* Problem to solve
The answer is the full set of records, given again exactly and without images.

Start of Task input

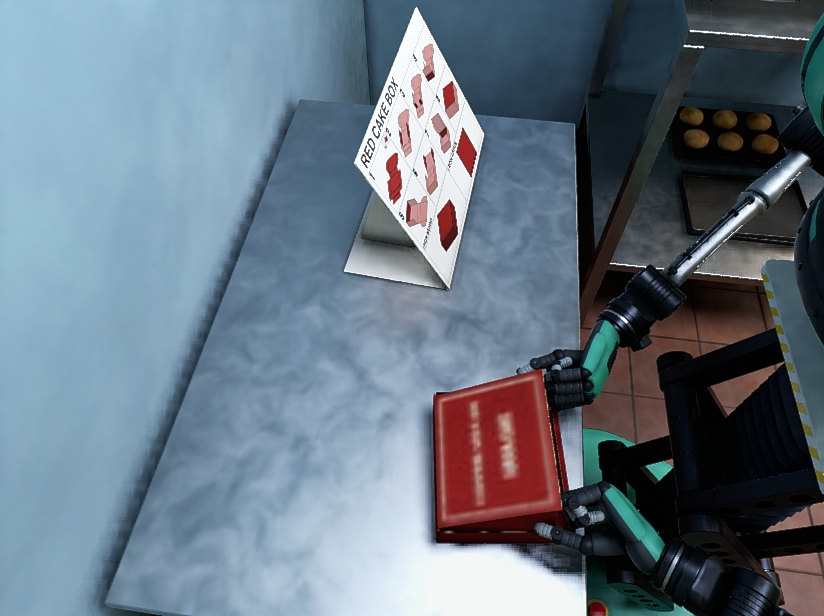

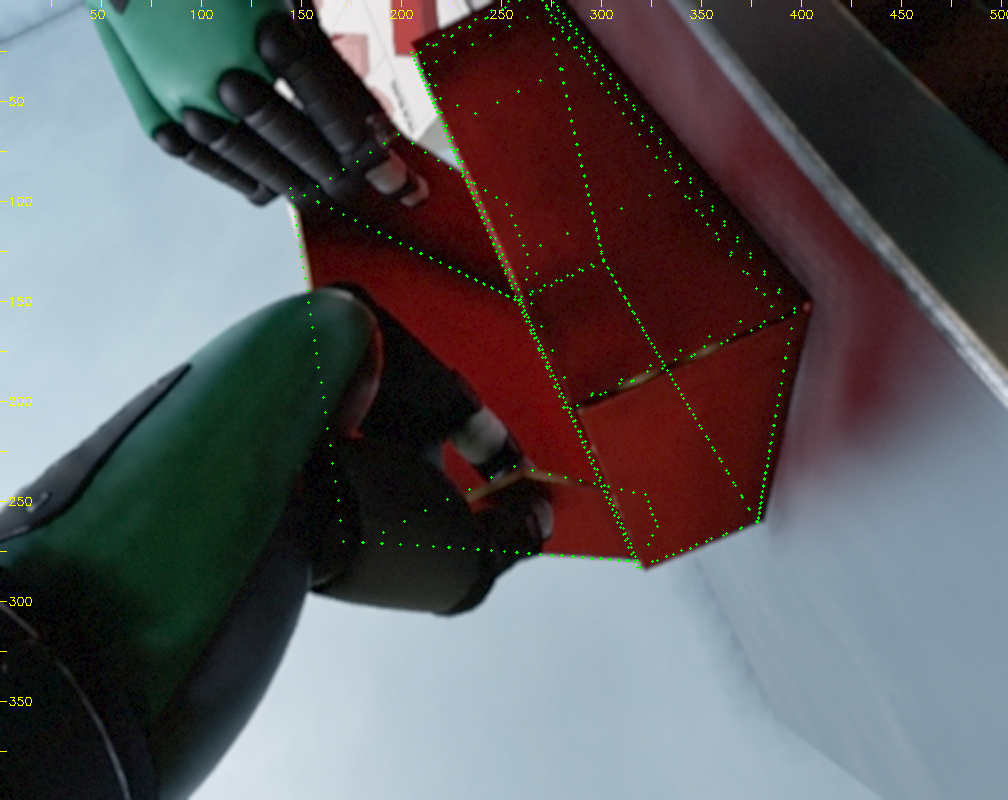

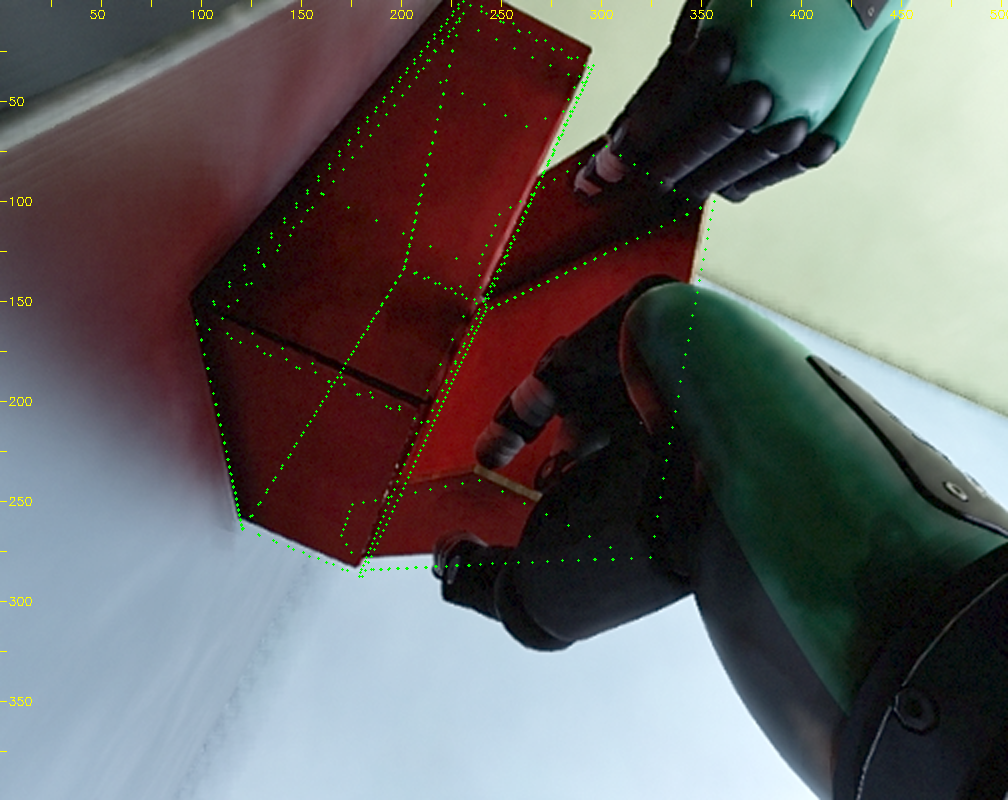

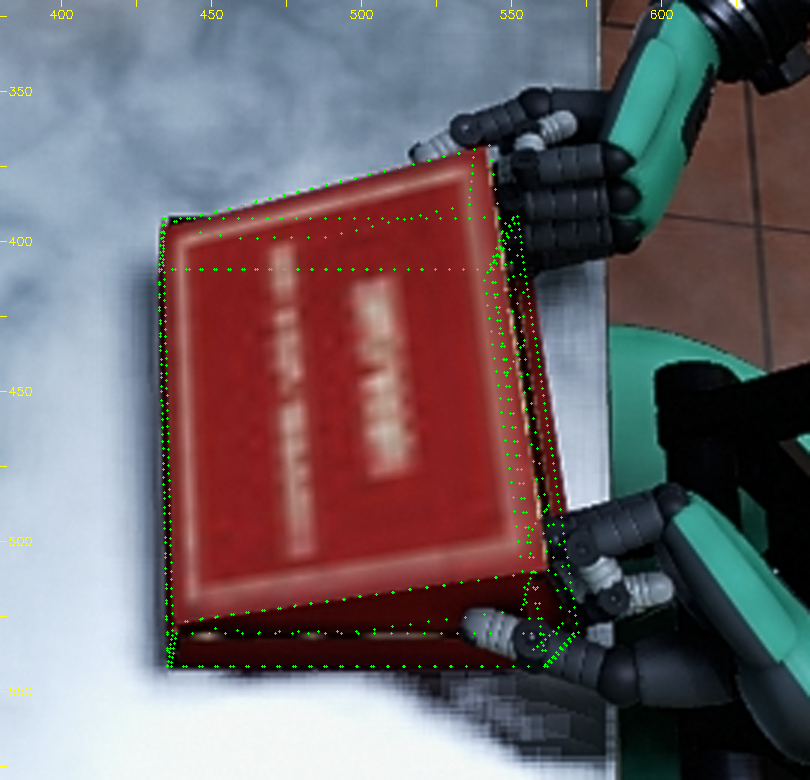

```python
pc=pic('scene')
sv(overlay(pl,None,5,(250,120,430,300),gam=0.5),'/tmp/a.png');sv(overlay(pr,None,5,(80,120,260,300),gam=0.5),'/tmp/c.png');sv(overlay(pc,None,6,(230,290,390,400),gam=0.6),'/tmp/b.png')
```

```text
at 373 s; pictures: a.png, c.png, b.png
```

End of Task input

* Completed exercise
```python
pc=pic('scene')
sv(overlay(pl,None,5,(250,120,430,300),gam=0.5),'/tmp/a.png');sv(overlay(pr,None,5,(80,120,260,300),gam=0.5),'/tmp/c.png');sv(overlay(pc,None,6,(230,290,390,400),gam=0.6),'/tmp/b.png')
```

```text
at 373 s; pictures: a.png, c.png, b.png
```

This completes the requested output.